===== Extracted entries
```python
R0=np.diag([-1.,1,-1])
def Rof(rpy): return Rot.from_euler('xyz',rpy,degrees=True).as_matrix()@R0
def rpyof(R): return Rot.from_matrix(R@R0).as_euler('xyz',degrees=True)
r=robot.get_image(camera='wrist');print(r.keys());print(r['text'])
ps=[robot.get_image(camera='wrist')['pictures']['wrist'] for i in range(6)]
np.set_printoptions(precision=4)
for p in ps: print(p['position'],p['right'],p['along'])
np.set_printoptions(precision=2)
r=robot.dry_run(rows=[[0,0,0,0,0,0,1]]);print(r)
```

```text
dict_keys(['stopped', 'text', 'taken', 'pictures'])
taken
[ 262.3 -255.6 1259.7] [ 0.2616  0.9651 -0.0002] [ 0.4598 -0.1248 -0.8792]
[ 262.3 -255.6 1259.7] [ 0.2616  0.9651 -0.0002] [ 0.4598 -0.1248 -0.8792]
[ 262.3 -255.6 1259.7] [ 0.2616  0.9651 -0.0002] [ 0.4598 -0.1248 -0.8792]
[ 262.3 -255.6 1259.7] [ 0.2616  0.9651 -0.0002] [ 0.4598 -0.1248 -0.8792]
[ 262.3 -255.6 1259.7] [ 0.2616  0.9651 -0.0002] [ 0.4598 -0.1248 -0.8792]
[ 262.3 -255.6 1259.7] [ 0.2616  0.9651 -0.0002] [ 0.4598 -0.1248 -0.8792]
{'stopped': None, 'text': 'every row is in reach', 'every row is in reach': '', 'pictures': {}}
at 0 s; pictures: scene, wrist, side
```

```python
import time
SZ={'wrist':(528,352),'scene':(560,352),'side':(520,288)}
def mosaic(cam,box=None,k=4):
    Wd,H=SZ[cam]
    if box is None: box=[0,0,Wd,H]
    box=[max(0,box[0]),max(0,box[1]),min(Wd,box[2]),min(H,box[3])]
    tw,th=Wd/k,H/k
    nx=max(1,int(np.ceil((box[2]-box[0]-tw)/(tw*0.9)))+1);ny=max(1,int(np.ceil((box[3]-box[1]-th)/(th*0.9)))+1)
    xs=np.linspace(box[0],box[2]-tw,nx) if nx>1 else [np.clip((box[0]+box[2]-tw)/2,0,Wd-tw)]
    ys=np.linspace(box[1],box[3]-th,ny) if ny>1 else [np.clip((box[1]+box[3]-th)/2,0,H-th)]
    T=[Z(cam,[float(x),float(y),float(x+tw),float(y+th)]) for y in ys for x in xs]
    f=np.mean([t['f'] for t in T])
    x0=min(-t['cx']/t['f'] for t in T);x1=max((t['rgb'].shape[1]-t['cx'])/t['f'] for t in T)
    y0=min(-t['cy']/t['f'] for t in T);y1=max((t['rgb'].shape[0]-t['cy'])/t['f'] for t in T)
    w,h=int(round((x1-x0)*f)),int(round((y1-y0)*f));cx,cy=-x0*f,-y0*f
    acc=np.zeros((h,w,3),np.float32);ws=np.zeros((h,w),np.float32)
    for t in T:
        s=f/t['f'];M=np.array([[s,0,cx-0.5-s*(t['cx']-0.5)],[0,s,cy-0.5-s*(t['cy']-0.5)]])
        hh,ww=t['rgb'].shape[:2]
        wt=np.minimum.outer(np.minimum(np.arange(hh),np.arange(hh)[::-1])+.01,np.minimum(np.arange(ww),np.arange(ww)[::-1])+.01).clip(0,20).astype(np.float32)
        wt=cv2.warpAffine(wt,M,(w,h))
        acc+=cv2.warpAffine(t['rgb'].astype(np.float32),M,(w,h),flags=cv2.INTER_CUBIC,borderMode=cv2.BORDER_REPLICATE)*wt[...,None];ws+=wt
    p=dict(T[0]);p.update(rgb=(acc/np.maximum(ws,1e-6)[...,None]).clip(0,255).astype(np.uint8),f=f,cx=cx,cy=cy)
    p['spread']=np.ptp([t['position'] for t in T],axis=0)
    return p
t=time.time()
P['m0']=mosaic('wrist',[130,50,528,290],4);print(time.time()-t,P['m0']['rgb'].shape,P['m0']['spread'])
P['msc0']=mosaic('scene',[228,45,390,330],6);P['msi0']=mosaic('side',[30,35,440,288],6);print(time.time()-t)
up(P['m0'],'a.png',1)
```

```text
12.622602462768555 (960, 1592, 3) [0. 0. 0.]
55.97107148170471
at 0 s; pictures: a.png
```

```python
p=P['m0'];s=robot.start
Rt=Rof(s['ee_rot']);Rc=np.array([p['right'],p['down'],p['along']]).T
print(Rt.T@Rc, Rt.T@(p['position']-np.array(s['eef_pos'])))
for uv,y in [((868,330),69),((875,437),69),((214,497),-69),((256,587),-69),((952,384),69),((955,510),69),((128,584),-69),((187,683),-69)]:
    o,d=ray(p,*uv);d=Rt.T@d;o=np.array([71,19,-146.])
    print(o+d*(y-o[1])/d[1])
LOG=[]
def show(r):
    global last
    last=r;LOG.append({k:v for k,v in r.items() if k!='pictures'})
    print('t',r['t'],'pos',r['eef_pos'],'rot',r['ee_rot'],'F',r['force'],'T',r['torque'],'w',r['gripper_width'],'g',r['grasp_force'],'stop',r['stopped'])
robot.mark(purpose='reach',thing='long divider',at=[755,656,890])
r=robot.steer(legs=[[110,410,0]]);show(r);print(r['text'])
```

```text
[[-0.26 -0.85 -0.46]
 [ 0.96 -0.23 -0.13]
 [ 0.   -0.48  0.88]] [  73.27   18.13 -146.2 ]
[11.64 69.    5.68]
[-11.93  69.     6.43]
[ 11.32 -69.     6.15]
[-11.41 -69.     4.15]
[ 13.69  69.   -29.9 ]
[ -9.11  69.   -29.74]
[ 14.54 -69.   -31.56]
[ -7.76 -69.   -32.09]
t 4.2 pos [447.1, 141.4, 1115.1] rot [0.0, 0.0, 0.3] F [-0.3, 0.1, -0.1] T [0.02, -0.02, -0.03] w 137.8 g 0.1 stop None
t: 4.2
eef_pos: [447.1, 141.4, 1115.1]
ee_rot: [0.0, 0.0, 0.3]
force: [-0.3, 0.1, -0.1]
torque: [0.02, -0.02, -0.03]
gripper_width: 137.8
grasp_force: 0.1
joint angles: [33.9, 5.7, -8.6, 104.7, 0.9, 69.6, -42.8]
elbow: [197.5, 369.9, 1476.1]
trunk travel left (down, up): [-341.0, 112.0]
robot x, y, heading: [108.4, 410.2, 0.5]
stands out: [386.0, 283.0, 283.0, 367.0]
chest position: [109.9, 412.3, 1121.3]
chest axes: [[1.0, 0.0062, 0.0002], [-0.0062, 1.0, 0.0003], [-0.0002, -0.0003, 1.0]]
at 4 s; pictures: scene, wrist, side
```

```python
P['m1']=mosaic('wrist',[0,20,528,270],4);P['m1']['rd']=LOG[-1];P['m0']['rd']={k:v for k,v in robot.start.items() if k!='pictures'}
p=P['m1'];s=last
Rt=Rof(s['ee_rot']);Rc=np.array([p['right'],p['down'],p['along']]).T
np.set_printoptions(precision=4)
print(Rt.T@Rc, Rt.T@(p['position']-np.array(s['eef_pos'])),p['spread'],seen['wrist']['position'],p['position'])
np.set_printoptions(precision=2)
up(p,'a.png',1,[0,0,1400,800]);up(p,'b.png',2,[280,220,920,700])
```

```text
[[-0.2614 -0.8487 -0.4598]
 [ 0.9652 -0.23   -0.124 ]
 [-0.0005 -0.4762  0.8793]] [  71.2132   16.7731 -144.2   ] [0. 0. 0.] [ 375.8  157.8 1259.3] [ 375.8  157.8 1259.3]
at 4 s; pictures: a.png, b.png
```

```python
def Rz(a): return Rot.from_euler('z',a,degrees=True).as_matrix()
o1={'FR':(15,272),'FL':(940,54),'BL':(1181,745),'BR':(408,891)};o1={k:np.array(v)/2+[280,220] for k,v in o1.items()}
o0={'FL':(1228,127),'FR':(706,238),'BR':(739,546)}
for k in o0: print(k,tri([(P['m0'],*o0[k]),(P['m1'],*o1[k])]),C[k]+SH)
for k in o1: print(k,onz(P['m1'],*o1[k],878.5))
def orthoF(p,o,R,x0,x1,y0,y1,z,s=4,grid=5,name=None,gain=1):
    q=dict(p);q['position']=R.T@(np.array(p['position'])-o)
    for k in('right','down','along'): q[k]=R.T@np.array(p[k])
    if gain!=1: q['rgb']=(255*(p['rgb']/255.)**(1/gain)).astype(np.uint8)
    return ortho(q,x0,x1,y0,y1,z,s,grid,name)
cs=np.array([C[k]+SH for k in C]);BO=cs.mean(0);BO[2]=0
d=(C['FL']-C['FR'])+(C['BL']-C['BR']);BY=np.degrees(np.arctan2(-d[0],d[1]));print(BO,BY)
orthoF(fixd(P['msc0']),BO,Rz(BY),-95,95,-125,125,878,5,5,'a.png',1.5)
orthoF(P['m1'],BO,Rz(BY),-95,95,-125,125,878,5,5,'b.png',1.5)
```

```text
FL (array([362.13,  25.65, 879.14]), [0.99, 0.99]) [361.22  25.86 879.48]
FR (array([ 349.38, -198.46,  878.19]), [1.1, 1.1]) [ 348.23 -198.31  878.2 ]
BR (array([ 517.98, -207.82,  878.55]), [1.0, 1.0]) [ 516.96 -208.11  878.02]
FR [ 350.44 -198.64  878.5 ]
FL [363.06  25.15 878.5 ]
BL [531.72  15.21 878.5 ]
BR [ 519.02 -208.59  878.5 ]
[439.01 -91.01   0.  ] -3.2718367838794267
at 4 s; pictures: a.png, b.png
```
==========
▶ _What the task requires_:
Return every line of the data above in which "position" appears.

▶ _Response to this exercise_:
for p in ps: print(p['position'],p['right'],p['along'])
    p['spread']=np.ptp([t['position'] for t in T],axis=0)
print(Rt.T@Rc, Rt.T@(p['position']-np.array(s['eef_pos'])))
chest position: [109.9, 412.3, 1121.3]
print(Rt.T@Rc, Rt.T@(p['position']-np.array(s['eef_pos'])),p['spread'],seen['wrist']['position'],p['position'])
    q=dict(p);q['position']=R.T@(np.array(p['position'])-o)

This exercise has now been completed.